Identifican las secuencias de ADN no codificable más antiguas que se conocen

Identifican Secuencias De ADN No Codificable
CSIC
Actualizado: miércoles, 17 agosto 2011 19:34

MADRID 17 Ago. (EUROPA PRESS) -

Un estudio en el que ha participado el Consejo Superior de Investigaciones Científicas (CSIC) ha identificado las secuencias de ADN no codificante más antiguas que se conocen, algunas de las cuales están presentes tanto en humanos como en parientes de los corales.

Según ha señalado el CSIC, la comparación de los genomas de múltiples animales, distribuidos por las ramas del árbol de la vida, ha desvelado que no sólo las proteínas que lo construyen, sino también algunas de las instrucciones de cómo y dónde usarlas estaban presentes en los ancestros del ser humano desde hace más de 550 millones de años.

El estudio, publicado en el último número de la revista 'Proceedings of the National Academy of Sciences' (PNAS), destaca que, desde hace más de 500 millones de años, la evolución ha ido seleccionando formas de combinar proteínas, de forma que los órganos y su fisiología han ido cambiando a través de generaciones, dando lugar a todos los tipos de animales que viven hoy o que existieron en el pasado.

"Por esta razón, uno de los objetivos de la investigación contemporánea en biología está en comprender esa combinatoria, su mecanismo y su evolución", ha explicado el investigador del CSIC José Luis Gómez-Skarmeta.

El científico ha señalado que únicamente el 5 por ciento del ADN de los vertebrados es codificante. Según el experto, esto supone que sólo una pequeña parte del genoma contiene genes capaces de generar ARN que sirva de mensajero entre el ADN y los mecanismos que se encargan de elaborar proteínas.
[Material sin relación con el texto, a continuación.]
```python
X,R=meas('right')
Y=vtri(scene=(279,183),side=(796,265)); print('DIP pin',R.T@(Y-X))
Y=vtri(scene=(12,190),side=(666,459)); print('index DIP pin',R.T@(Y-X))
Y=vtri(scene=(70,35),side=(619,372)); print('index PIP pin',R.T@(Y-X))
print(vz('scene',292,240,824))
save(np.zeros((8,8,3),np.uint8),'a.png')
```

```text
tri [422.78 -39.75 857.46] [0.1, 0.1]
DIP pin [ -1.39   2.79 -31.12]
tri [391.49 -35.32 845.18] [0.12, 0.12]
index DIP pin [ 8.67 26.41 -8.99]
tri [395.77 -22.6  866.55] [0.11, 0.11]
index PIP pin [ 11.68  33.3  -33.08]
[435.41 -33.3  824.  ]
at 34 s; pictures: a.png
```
El 95 por ciento restante de ADN no codificante ha recibido durante muchos años el nombre de 'ADN basura'.

"De las proteínas procedentes de ese 5 por ciento, sólo una parte, los denominados factores de transcripción, se encargan de controlar la expresión de otros genes, es decir, la producción de todas las herramientas del genoma", ha apuntado el investigador Fernando Casares.

El ADN no codificante, "injustamente calificado como ADN basura", según los investigadores, contiene las regiones reguladoras que son las que controlan cuándo, cómo, en qué cantidad y dónde se debe generar ARN a partir de ADN, un proceso que se denomina transcripción genética. "Estas regiones reguladoras son secuencias de ADN que actúan como pistas de aterrizaje molecular para las combinaciones de factores de transcripción", han explicado los científicos.
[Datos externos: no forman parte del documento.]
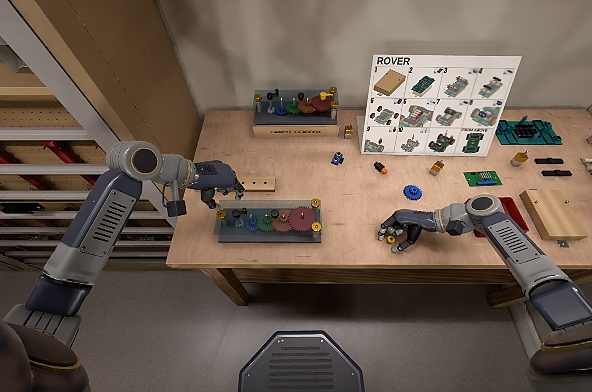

Del mismo modo, han indicado que cada tipo celular, a lo largo de su diferenciación, expresa combinaciones distintas, de modo que, si la pista está disponible y la combinación específica está presente en la célula los factores de transcripción 'aterrizarán' formando ciertas proteínas.
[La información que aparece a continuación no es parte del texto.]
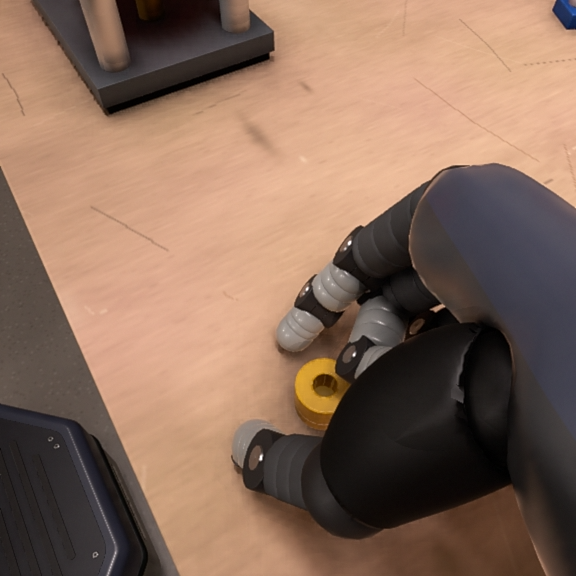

"Por ello, estas regiones reguladoras guardan la clave para entender el pasado, el presente y, quizá, el futuro de las células de un organismo", han señalado los investigadores del CSIC.

Durante la investigación se realizaron ensayos en distintos organismos, como erizos de mar, moscas de la fruta y peces cebra, que demostraron que una de las secuencias de ADN no codificante identificadas inducía a la expresión de neuronas en proceso de diferenciación en todos estos organismos.